Now is the time that high school and college students get their summer jobs if they have not already. It is also the time of the year when many young people start careers.
My elder daughter began work this week in New York City and excitedly kept us all updated with pictures and videos from her phone — as a parent, these were hardly enough; I wanted to see it all.
It took me back to my own time living in the city in my 20s, walking to Chinatown for noodles, and split-second eye contact with strangers on the street. Especially in summer, there was a sense that we were all in it together, as if under a dome of our own while the rest of the world was at the beach. I still don’t really understand what it is that she is doing at work, but it sounds exciting.

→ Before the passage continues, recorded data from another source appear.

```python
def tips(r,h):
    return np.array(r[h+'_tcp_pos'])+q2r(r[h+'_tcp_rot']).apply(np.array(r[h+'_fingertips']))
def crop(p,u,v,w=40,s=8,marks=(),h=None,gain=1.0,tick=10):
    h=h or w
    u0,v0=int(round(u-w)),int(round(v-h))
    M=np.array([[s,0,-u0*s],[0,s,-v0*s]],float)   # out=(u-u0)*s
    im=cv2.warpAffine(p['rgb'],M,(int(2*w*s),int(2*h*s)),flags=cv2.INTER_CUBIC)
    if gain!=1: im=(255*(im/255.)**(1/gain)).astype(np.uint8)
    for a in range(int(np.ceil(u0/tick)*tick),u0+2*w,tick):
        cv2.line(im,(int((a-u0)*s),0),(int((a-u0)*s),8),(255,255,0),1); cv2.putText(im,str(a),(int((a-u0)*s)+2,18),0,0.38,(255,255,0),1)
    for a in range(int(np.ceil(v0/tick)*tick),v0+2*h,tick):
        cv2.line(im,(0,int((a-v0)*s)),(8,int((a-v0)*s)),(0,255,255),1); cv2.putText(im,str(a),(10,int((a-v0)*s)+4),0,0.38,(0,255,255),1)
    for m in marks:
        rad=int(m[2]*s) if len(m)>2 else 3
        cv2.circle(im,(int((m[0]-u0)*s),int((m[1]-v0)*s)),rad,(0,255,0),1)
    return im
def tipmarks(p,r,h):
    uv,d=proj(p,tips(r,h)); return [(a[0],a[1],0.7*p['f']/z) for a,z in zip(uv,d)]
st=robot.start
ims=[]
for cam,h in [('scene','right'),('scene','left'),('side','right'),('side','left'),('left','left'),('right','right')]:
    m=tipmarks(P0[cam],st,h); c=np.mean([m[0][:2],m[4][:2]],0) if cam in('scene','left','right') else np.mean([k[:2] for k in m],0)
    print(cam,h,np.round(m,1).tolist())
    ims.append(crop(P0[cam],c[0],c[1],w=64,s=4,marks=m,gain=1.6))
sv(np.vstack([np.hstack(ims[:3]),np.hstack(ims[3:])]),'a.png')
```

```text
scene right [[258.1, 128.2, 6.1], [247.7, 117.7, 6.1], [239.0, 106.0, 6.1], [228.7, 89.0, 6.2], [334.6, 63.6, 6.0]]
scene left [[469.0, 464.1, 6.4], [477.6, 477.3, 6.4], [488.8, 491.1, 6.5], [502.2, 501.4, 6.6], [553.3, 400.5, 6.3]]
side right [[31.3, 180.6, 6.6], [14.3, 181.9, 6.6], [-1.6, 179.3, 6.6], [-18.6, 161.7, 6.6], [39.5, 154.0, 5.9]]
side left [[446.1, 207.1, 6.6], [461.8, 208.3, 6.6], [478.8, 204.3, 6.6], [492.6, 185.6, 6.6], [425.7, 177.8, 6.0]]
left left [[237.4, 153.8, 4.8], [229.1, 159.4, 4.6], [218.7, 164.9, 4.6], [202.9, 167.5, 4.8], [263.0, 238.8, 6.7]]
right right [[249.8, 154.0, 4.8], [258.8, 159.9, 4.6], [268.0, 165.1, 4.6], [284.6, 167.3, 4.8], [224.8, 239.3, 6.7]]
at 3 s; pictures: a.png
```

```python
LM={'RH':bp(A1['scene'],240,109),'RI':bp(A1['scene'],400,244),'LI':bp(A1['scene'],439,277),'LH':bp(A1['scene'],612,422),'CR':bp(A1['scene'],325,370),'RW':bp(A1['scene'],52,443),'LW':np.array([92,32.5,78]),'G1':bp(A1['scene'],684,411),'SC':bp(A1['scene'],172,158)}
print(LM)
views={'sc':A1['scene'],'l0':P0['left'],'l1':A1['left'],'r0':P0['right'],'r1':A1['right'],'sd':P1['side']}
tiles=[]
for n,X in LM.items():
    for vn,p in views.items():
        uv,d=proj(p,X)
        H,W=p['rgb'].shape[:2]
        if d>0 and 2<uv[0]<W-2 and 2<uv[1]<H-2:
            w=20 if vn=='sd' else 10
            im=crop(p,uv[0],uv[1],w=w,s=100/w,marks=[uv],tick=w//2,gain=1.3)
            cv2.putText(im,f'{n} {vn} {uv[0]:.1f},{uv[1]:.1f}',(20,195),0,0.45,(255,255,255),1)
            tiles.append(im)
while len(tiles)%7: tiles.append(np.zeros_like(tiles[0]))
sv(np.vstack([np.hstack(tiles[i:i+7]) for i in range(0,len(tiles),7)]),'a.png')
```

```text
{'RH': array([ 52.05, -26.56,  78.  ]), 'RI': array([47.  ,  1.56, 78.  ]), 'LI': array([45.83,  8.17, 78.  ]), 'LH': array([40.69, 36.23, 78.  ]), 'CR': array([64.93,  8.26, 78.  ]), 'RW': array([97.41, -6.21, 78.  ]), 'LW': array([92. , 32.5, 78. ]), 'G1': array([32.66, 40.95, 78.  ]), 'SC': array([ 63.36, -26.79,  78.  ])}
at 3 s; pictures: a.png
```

My middle child is to start two restaurant jobs soon, one in Montauk, the other in Amagansett. These follow the previous two summers, when she worked at a bakery. The change may be a good thing; the only recent contact we had with its ownership was a, shall we say, spicy letter from a lawyer objecting to The Star’s coverage of its latest building plan. Such is the lot of the child of a newspaper editor: Sometimes it opens doors; as often, though, it slams them shut.
The youngest, only 13, is not legally allowed to work, though a number of his similarly aged classmates do have jobs off the books. So far this summer, he has been working out with weights in his room to “get big,” in his words, for football season at East Hampton Middle School. A niece, 16, is serving food at the Amagansett Beach Association snack bar.
In my case, the summer jobs I had here growing up were as a busboy at Georgette’s some nights and at the Sea Wolf, both at Three Mile Harbor. Later, Jimmy Minardi and I were lifeguards at South Lake Beach in Montauk, where the water never got more than waist deep and which was closed for health reasons a season or two later. Other years, I put up big tents for events and delivered party supplies like tables, chairs, and glassware. Somewhere in the sequence was my favorite, on Gardiner’s Island, mowing fields with a big tractor.
Summer jobs are important, and not just for making a few bucks of one’s own. They are a chance to see beyond one’s own immediate life and to learn to be reliable. I think the most important takeaway from my early working days was that it was important to take initiative, to find or ask for more tasks to do when an assigned one is done.
“You don’t want to be known as the guy around here who only does what he is told,” a boss with his own flair for spice told me once. That early lesson I have never forgotten.